Hyperinflation in the Weimar Republic
In order to pay the large costs of World War I, Germany suspended the convertibility of its currency into gold when that war broke out. Unlike France, which imposed its first income tax to pay for the war, the German Kaiser and Parliament decided without opposition to fund the war entirely by borrowing, a decision criticised by financial experts like Hjalmar Schacht even before hyperinflation broke out. The result was that the exchange rate of the Mark against the US dollar fell steadily throughout the war from 4.2 to 8.91 Marks per dollar. The Treaty of Versailles, however, accelerated the decline in the value of the Mark, so that by the end of 1919 more than 6.7 paper Marks were required to buy one US dollar. By November 1923, the American dollar was worth 4,210,500,000,000 German marks.  Because war reparations were required to be repaid in hard currency and not the rapidly depreciating Papiermark, one strategy Germany employed was the mass printing of bank notes to buy foreign currency which was in turn used to pay reparations, greatly exacerbating inflation rates of the paper mark.
The German currency was relatively stable at about 60 Marks per US Dollar during the first half of 1921. Because the Western theatre of World War I was mostly in France and Belgium, Germany had come out of the war with most of its industrial power intact, a healthy economy, and arguably in a better position to once again become a dominant force in the European continent than its neighbours. But the "London ultimatum" in May 1921 demanded reparations in gold or foreign currency to be paid in annual installments of 2,000,000,000 (2 billion) goldmarks plus 26 percent of the value of Germany's exports.
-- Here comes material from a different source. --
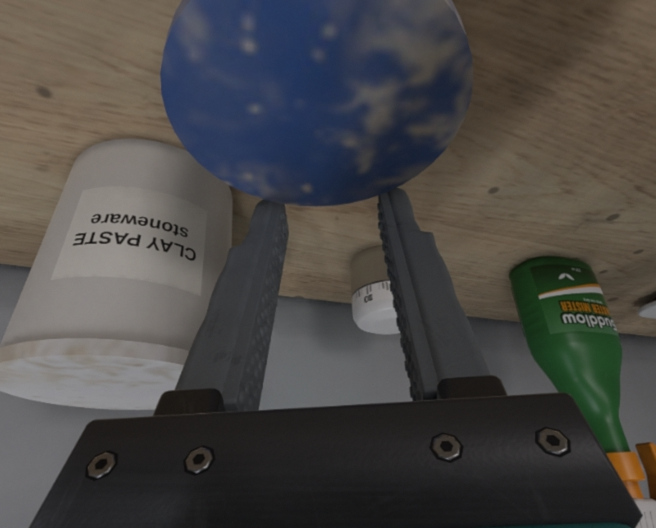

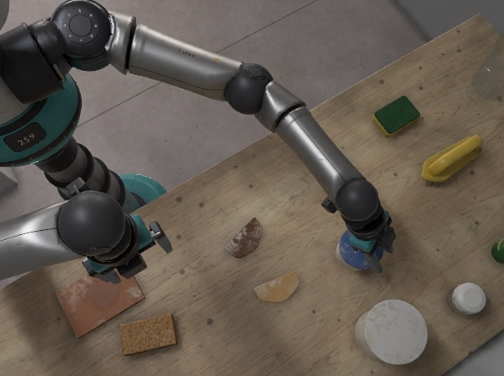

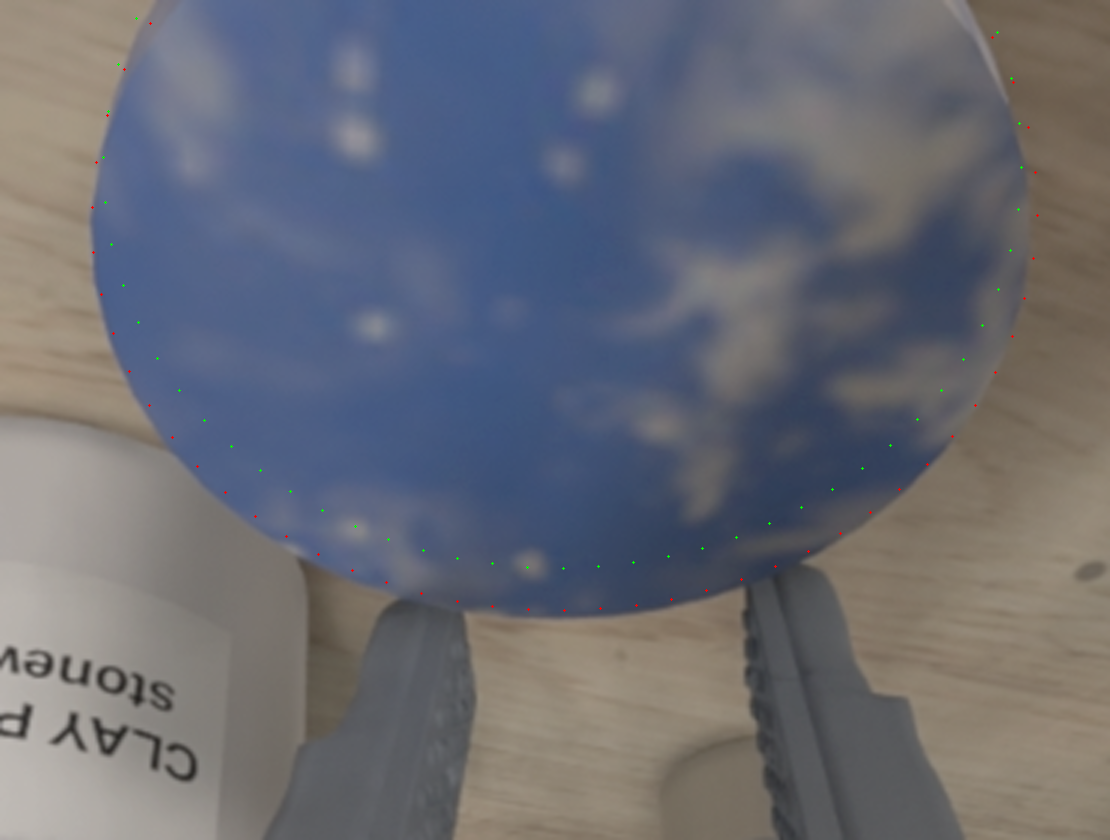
The first payment was paid when due in June 1921. That was the beginning of an increasingly rapid devaluation of the Mark which fell to less than one third of a cent by November 1921 (approx. 330 Marks per US Dollar). The total reparations demanded was 132,000,000,000 (132 billion) goldmarks which was far more than the total German gold and foreign exchange.
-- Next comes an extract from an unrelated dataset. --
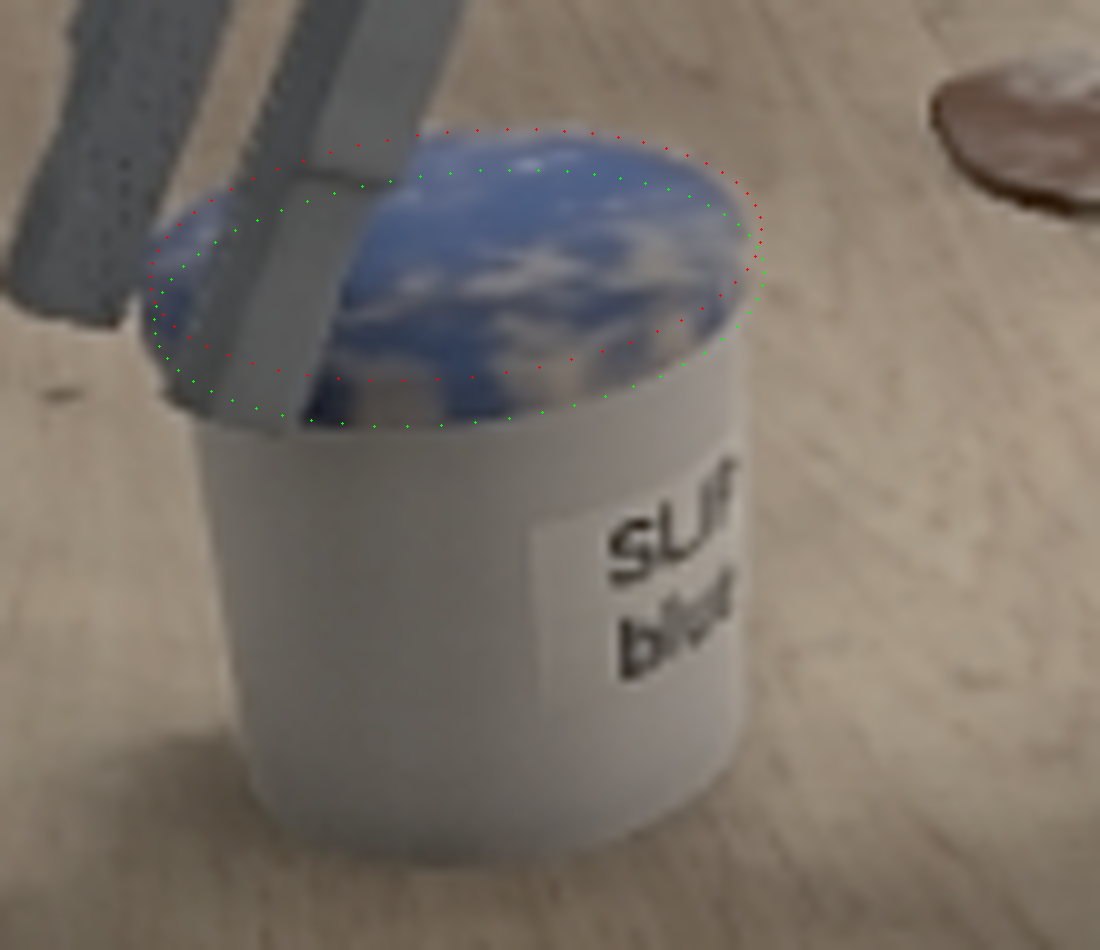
Beginning in August 1921, Germany began to buy foreign currency with Marks at any price, but that only increased the speed of breakdown in the value of the Mark. The lower the mark sank in international markets, the greater the amount of marks were required to buy the foreign currency demanded by the Reparations Commission.
During the first half of 1922, the Mark stabilized at about 320 Marks per Dollar. This was accompanied by international reparations conferences, including one in June 1922 organized by U.S. investment banker J. P. Morgan, Jr. When these meetings produced no workable solution, the inflation changed to hyperinflation and the Mark fell to 800 Marks per Dollar by December 1922. The cost-of-living index was 41 in June 1922 and 685 in December, an increase of more than 15 times.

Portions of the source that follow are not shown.